Pesquisas sobre a utilização de elementos naturais como medicamentos, a chamada Fitoterapia, é outro ramo que vem crescendo nos últimos tempos. "Muitas delas são realizada por ONGs que recebem incentivos", conta Saez, que ressalta as facilidades para estudos nessa área. "O baixo custo e o conhecimento pré-adquirida através de comunidades que consomem a planta há tempos são pontos importantes". conta.

Mas, apesar das vantagens apresentadas, a Fitoterapia têm suas restrições. A biodiversidade brasileira é uma delas. A variedade de elementos naturais é enorme e, portanto, não seria possível plantar milhões de espécies para uma produção de fitoterápicos em grande escala. Sem contar as dificuldades em comprovar seus efeitos.

O futuro

Com o intuito de conseguir recursos do Governo e aproximar a; universidades da indústria, para incentivar a pesquisa dentro da área privada, o setor está criando o Instituto de Pesquisa e Desenvolvimento da Indústria Farmacêutica, o IPD Farma. De acordo com o diretor médico da Farmasa, o modelo de pesquisa brasileiro tem que sofrer uma mudança radical. "Nosso modelo não é apropriado. Enquanto nos Estados Unidos 90% das patentes de medicamentos são feitas pela iniciativa privada em convênio com as universidades, no Brasil essa mesma porcentagem é feita pelas universidades que não tem qualquer contato com as empresas particulares", relata Saez, ressaltando a importância desse relacionamento.

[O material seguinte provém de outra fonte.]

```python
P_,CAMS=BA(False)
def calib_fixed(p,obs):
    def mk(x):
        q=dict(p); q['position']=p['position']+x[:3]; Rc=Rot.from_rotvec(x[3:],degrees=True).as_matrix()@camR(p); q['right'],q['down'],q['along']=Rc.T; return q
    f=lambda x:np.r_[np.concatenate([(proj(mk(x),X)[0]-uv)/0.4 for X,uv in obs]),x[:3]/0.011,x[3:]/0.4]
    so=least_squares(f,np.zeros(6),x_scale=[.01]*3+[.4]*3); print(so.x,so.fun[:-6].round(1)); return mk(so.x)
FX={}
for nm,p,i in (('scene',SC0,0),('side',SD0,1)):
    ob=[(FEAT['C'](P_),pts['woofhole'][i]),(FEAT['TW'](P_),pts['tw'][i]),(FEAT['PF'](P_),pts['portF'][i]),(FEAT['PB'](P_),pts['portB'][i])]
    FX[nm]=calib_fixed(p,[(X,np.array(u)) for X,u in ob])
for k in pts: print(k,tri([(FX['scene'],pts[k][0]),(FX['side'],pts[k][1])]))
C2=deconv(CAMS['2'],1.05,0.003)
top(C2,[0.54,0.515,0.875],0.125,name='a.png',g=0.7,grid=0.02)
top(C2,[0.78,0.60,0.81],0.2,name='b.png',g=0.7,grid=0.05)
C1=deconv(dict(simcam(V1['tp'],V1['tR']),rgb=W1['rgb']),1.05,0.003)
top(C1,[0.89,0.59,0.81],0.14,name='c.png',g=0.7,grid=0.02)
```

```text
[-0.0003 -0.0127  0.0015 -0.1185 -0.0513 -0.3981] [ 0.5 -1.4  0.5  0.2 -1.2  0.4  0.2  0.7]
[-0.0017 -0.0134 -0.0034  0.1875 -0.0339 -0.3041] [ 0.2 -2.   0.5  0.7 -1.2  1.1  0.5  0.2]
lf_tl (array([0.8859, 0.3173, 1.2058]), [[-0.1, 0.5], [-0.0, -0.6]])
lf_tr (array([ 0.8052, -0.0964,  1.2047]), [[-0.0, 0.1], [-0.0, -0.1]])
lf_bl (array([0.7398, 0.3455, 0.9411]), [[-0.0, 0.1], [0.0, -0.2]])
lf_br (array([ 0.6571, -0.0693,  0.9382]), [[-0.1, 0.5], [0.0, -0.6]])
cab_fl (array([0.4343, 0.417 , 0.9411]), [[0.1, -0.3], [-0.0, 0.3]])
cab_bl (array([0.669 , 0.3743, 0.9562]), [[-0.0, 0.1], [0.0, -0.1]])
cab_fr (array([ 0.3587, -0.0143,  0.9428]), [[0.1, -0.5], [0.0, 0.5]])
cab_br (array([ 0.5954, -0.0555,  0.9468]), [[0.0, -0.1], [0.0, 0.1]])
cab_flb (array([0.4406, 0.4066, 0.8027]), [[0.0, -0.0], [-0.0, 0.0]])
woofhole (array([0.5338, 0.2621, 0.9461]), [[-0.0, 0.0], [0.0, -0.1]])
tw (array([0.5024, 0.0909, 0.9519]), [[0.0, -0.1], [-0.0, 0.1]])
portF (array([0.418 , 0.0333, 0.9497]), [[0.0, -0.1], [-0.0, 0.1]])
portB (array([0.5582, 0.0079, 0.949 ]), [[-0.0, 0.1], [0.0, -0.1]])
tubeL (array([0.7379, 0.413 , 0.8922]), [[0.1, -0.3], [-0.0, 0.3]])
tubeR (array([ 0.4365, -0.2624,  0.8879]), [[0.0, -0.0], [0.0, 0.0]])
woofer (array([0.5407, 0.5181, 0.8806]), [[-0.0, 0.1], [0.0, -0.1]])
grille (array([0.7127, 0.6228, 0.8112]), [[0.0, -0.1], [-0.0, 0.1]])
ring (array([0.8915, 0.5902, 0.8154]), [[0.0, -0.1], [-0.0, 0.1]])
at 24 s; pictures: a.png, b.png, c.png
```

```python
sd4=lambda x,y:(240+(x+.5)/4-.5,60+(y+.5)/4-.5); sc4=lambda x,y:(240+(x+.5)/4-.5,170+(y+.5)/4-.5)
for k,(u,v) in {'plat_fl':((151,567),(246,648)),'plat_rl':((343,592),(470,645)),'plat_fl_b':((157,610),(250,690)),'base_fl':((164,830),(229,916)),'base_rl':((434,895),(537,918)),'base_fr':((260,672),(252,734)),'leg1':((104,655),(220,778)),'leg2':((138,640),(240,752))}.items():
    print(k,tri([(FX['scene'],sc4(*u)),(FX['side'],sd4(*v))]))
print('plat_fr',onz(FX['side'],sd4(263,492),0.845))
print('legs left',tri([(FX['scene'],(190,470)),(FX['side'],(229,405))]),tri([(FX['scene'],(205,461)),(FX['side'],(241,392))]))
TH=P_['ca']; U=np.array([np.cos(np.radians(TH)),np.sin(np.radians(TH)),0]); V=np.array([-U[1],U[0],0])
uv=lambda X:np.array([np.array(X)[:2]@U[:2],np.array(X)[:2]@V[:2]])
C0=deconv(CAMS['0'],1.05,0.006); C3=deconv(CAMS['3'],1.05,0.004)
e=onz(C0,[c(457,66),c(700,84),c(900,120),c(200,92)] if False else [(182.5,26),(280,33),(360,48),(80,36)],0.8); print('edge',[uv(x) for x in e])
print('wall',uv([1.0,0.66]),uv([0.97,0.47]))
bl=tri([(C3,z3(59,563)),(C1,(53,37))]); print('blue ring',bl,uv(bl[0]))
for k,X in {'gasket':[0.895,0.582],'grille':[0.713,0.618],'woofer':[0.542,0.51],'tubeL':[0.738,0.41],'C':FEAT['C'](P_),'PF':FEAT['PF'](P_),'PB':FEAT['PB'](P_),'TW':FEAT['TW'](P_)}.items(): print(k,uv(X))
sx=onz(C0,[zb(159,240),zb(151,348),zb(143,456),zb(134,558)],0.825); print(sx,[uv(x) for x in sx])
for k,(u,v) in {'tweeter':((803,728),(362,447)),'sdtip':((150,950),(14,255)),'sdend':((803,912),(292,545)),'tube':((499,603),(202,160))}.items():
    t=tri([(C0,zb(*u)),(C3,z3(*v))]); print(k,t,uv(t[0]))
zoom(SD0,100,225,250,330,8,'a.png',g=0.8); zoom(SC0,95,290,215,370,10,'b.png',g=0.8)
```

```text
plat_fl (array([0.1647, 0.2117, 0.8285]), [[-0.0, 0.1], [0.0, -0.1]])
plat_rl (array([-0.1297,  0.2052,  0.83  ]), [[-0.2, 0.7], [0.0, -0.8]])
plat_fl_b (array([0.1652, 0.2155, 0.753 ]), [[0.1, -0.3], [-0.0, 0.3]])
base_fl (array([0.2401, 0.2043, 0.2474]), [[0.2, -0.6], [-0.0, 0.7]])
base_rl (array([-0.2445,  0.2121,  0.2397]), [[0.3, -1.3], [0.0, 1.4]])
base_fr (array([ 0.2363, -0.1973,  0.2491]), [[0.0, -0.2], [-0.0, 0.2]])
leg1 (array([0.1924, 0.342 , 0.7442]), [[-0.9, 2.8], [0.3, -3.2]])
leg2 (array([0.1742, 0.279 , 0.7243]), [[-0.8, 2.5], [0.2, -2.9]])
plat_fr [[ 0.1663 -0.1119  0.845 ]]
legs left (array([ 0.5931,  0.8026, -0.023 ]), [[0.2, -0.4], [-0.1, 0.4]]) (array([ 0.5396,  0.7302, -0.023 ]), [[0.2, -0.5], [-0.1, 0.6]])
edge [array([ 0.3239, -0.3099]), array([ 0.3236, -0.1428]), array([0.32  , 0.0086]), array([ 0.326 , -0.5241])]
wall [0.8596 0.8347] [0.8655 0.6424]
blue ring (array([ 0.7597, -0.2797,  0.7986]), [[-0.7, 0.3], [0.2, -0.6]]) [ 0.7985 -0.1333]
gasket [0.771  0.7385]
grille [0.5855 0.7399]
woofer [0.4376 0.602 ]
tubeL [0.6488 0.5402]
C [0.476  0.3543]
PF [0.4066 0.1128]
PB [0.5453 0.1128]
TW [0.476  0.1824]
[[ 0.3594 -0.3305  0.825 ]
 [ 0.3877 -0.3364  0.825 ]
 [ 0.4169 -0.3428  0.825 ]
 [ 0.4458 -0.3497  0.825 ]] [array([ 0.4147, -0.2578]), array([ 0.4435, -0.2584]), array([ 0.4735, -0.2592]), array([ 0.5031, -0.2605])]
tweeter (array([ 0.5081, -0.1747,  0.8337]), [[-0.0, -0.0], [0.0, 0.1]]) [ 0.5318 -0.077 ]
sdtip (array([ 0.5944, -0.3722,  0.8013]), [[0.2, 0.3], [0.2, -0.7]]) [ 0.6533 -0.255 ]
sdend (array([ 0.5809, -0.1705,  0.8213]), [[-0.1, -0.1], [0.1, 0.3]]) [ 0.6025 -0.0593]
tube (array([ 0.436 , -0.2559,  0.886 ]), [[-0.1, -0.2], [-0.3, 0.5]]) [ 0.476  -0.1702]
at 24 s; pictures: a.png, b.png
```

Nos Estados Unidos, existem em torno de duas mil pequenas empresas de biotecnologia, graças aos subsídios de fundos de investimentos. Com esses recursos, elas são capazes de desenvolver uma nova molécula e vendê-la para os futuros fabricantes que, por sua vez, cuidarão de distribuí-la mundialmente. "O Brasil tem grandes cabeças para criar medicamentos inéditos. Com investimentos e apoio do governo, podemos crescer", conclui Aurelio Saez. Portanto, o caminho está aberto. Falta apenas um empurrão...

FORMADO EM MEDICINA PELA UNIVERSIDADE DE SÃO PAULO, O DR. AURÉLIO VILLAFRANCA SAEZ É DIRETOR MÉDICO DA FARMASA, E O ATUAL DIRETOR DAS ASSOCIAÇÃO BRASILEIRA DE MÉDICOS DA INDÚSTRIA FARMACEUTICA (ABMAIF). ANTES DE INGRESSAR NA FARMASA, SAEZ PASSOU POR IMPORTANTES LABORATÓRIOS COMO A AVENTIS PHARMA BRASIL, ONDE TAMBÉM DESEMPENHOU A FUNÇÃO DE DIRETOR MÉDICO.